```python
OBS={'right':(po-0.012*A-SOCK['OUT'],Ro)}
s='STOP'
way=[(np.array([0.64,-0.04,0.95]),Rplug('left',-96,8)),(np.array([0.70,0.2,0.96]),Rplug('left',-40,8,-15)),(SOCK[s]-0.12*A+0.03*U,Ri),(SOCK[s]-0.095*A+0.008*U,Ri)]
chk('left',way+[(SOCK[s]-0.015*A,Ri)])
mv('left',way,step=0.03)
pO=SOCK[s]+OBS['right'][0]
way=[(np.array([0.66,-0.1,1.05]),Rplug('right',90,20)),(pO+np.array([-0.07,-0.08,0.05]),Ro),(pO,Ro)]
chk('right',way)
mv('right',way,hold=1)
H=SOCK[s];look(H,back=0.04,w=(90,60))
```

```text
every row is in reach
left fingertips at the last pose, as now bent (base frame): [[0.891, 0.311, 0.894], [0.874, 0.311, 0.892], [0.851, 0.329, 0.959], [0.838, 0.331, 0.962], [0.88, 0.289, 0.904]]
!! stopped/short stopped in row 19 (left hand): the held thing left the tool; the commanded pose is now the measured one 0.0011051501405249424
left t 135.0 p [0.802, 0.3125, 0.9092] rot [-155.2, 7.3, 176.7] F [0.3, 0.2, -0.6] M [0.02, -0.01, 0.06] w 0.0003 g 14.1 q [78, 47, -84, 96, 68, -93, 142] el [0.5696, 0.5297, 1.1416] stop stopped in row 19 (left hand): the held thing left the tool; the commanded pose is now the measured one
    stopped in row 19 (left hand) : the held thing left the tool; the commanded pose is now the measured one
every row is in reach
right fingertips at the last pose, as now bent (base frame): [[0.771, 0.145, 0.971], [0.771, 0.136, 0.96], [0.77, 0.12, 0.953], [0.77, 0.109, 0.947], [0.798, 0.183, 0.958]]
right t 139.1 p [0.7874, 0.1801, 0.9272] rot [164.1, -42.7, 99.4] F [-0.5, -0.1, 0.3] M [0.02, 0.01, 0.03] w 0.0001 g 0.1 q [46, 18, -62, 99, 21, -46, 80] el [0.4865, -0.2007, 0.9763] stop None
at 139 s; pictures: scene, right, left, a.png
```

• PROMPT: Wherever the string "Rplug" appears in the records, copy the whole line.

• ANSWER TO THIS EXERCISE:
way=[(np.array([0.64,-0.04,0.95]),Rplug('left',-96,8)),(np.array([0.70,0.2,0.96]),Rplug('left',-40,8,-15)),(SOCK[s]-0.12*A+0.03*U,Ri),(SOCK[s]-0.095*A+0.008*U,Ri)]
way=[(np.array([0.66,-0.1,1.05]),Rplug('right',90,20)),(pO+np.array([-0.07,-0.08,0.05]),Ro),(pO,Ro)]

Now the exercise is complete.